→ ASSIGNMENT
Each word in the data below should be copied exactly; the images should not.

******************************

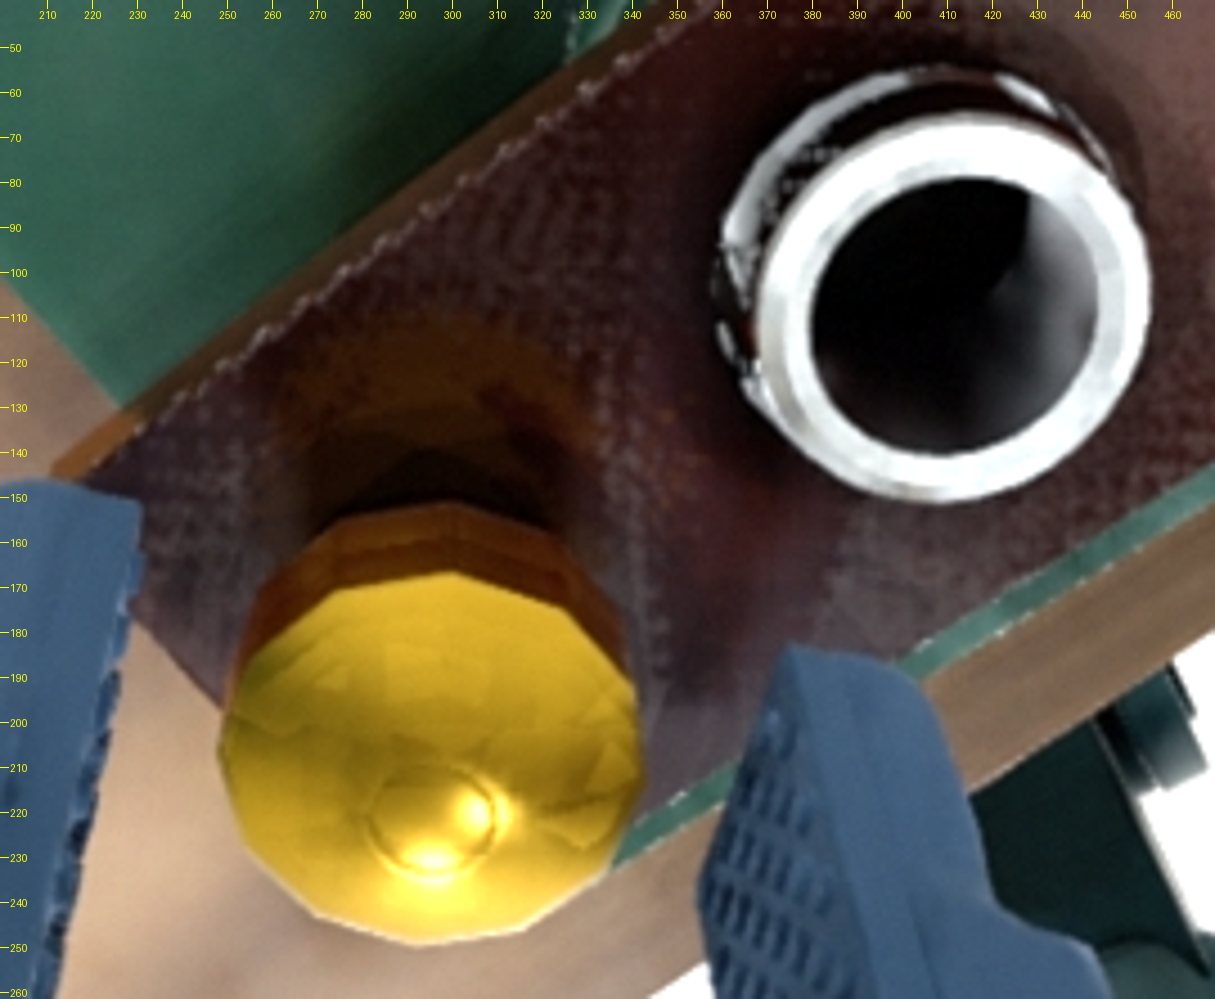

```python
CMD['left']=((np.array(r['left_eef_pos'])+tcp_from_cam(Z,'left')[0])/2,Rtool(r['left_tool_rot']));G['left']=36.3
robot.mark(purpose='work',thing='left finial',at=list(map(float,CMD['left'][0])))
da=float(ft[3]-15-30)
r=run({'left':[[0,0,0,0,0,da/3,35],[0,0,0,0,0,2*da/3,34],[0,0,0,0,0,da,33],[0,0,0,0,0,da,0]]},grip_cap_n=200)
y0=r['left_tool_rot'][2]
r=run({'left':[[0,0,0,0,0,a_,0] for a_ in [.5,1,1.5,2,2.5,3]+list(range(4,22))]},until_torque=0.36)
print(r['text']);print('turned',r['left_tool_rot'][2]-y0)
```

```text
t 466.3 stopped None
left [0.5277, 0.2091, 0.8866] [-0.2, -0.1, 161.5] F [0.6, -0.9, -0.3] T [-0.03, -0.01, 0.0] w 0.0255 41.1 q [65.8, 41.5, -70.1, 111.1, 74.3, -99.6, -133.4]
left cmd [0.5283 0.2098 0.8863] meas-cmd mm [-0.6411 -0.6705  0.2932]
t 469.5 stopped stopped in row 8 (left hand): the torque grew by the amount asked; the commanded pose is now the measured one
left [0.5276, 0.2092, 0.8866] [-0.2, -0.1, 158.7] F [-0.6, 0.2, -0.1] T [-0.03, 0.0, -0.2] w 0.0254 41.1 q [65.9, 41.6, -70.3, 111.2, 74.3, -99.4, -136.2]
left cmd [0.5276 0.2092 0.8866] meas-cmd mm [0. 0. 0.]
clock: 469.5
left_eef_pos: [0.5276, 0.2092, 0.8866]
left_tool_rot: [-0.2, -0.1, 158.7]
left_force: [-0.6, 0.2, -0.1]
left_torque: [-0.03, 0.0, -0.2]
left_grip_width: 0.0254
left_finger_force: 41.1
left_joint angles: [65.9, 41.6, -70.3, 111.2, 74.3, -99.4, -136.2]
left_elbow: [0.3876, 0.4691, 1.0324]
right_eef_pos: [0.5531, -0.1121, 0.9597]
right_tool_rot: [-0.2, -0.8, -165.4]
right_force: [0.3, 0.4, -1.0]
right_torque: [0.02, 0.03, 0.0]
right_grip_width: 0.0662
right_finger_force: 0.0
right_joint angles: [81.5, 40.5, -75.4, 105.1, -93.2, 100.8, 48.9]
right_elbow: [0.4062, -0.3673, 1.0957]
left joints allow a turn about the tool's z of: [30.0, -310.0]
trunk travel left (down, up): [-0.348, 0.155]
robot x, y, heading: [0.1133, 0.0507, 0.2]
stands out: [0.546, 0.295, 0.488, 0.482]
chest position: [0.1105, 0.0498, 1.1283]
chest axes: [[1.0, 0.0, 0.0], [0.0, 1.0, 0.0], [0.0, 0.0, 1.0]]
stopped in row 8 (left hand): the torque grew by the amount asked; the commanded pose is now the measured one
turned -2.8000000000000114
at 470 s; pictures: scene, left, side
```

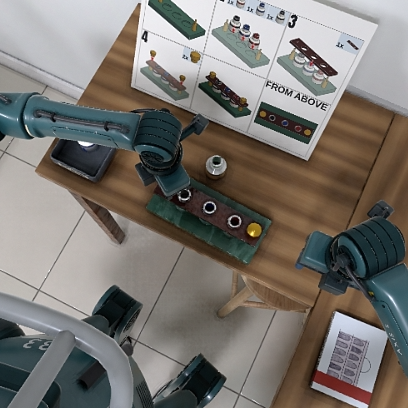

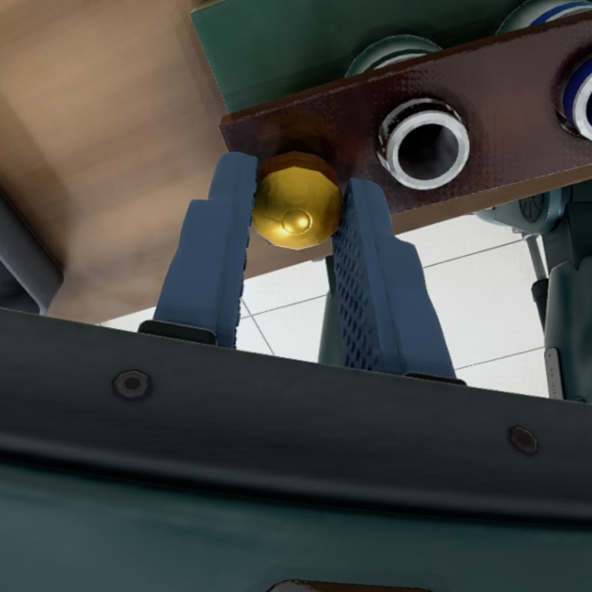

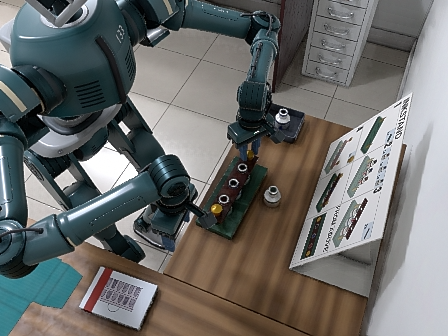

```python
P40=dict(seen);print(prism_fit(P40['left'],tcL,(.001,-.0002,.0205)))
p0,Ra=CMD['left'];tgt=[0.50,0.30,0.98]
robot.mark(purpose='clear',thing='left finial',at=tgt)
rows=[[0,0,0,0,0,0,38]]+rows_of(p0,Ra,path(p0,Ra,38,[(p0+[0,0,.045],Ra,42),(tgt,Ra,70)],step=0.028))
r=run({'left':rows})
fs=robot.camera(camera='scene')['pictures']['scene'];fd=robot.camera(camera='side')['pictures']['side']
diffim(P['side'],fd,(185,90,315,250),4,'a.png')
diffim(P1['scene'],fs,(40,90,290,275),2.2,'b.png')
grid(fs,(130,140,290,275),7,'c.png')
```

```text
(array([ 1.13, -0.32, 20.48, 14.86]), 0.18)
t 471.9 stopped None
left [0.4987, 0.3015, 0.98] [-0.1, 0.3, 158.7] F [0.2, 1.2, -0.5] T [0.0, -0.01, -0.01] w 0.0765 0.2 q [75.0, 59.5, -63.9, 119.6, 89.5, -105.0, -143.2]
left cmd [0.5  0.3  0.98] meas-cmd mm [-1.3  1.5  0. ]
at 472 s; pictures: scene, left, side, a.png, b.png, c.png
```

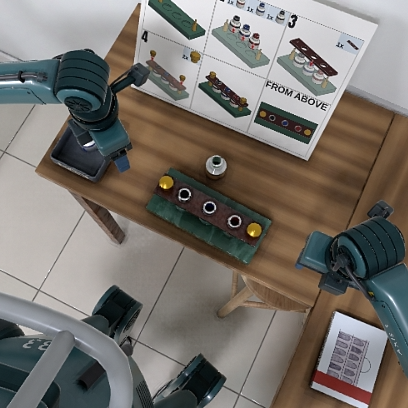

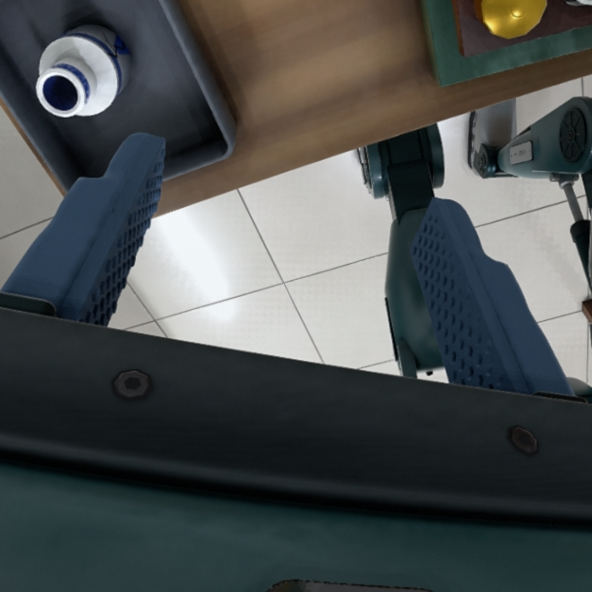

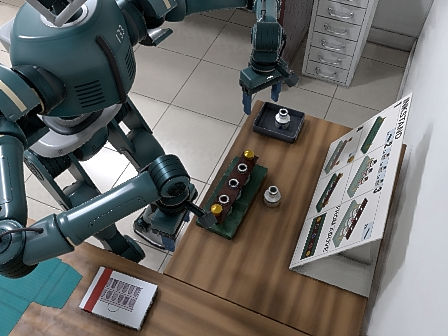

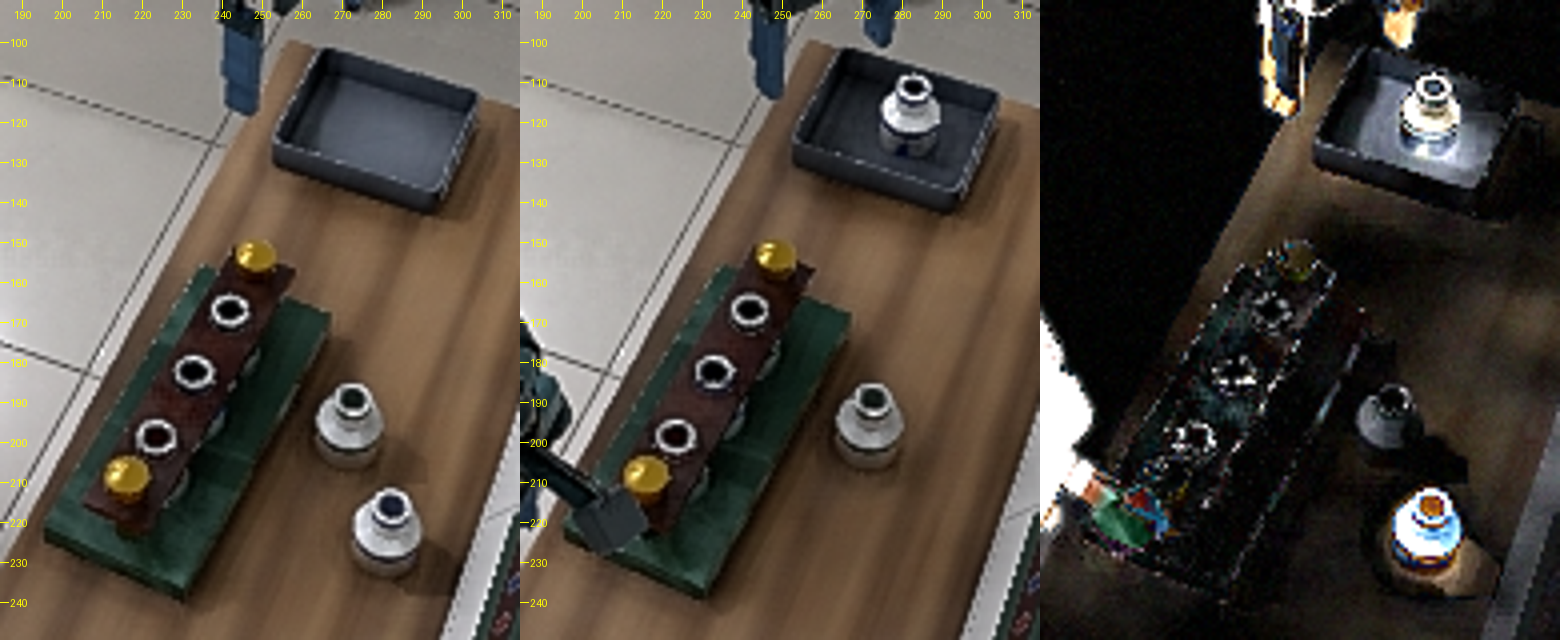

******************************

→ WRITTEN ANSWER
```python
CMD['left']=((np.array(r['left_eef_pos'])+tcp_from_cam(Z,'left')[0])/2,Rtool(r['left_tool_rot']));G['left']=36.3
robot.mark(purpose='work',thing='left finial',at=list(map(float,CMD['left'][0])))
da=float(ft[3]-15-30)
r=run({'left':[[0,0,0,0,0,da/3,35],[0,0,0,0,0,2*da/3,34],[0,0,0,0,0,da,33],[0,0,0,0,0,da,0]]},grip_cap_n=200)
y0=r['left_tool_rot'][2]
r=run({'left':[[0,0,0,0,0,a_,0] for a_ in [.5,1,1.5,2,2.5,3]+list(range(4,22))]},until_torque=0.36)
print(r['text']);print('turned',r['left_tool_rot'][2]-y0)
```

```text
t 466.3 stopped None
left [0.5277, 0.2091, 0.8866] [-0.2, -0.1, 161.5] F [0.6, -0.9, -0.3] T [-0.03, -0.01, 0.0] w 0.0255 41.1 q [65.8, 41.5, -70.1, 111.1, 74.3, -99.6, -133.4]
left cmd [0.5283 0.2098 0.8863] meas-cmd mm [-0.6411 -0.6705  0.2932]
t 469.5 stopped stopped in row 8 (left hand): the torque grew by the amount asked; the commanded pose is now the measured one
left [0.5276, 0.2092, 0.8866] [-0.2, -0.1, 158.7] F [-0.6, 0.2, -0.1] T [-0.03, 0.0, -0.2] w 0.0254 41.1 q [65.9, 41.6, -70.3, 111.2, 74.3, -99.4, -136.2]
left cmd [0.5276 0.2092 0.8866] meas-cmd mm [0. 0. 0.]
clock: 469.5
left_eef_pos: [0.5276, 0.2092, 0.8866]
left_tool_rot: [-0.2, -0.1, 158.7]
left_force: [-0.6, 0.2, -0.1]
left_torque: [-0.03, 0.0, -0.2]
left_grip_width: 0.0254
left_finger_force: 41.1
left_joint angles: [65.9, 41.6, -70.3, 111.2, 74.3, -99.4, -136.2]
left_elbow: [0.3876, 0.4691, 1.0324]
right_eef_pos: [0.5531, -0.1121, 0.9597]
right_tool_rot: [-0.2, -0.8, -165.4]
right_force: [0.3, 0.4, -1.0]
right_torque: [0.02, 0.03, 0.0]
right_grip_width: 0.0662
right_finger_force: 0.0
right_joint angles: [81.5, 40.5, -75.4, 105.1, -93.2, 100.8, 48.9]
right_elbow: [0.4062, -0.3673, 1.0957]
left joints allow a turn about the tool's z of: [30.0, -310.0]
trunk travel left (down, up): [-0.348, 0.155]
robot x, y, heading: [0.1133, 0.0507, 0.2]
stands out: [0.546, 0.295, 0.488, 0.482]
chest position: [0.1105, 0.0498, 1.1283]
chest axes: [[1.0, 0.0, 0.0], [0.0, 1.0, 0.0], [0.0, 0.0, 1.0]]
stopped in row 8 (left hand): the torque grew by the amount asked; the commanded pose is now the measured one
turned -2.8000000000000114
at 470 s; pictures: scene, left, side
```




```python
P40=dict(seen);print(prism_fit(P40['left'],tcL,(.001,-.0002,.0205)))
p0,Ra=CMD['left'];tgt=[0.50,0.30,0.98]
robot.mark(purpose='clear',thing='left finial',at=tgt)
rows=[[0,0,0,0,0,0,38]]+rows_of(p0,Ra,path(p0,Ra,38,[(p0+[0,0,.045],Ra,42),(tgt,Ra,70)],step=0.028))
r=run({'left':rows})
fs=robot.camera(camera='scene')['pictures']['scene'];fd=robot.camera(camera='side')['pictures']['side']
diffim(P['side'],fd,(185,90,315,250),4,'a.png')
diffim(P1['scene'],fs,(40,90,290,275),2.2,'b.png')
grid(fs,(130,140,290,275),7,'c.png')
```

```text
(array([ 1.13, -0.32, 20.48, 14.86]), 0.18)
t 471.9 stopped None
left [0.4987, 0.3015, 0.98] [-0.1, 0.3, 158.7] F [0.2, 1.2, -0.5] T [0.0, -0.01, -0.01] w 0.0765 0.2 q [75.0, 59.5, -63.9, 119.6, 89.5, -105.0, -143.2]
left cmd [0.5  0.3  0.98] meas-cmd mm [-1.3  1.5  0. ]
at 472 s; pictures: scene, left, side, a.png, b.png, c.png
```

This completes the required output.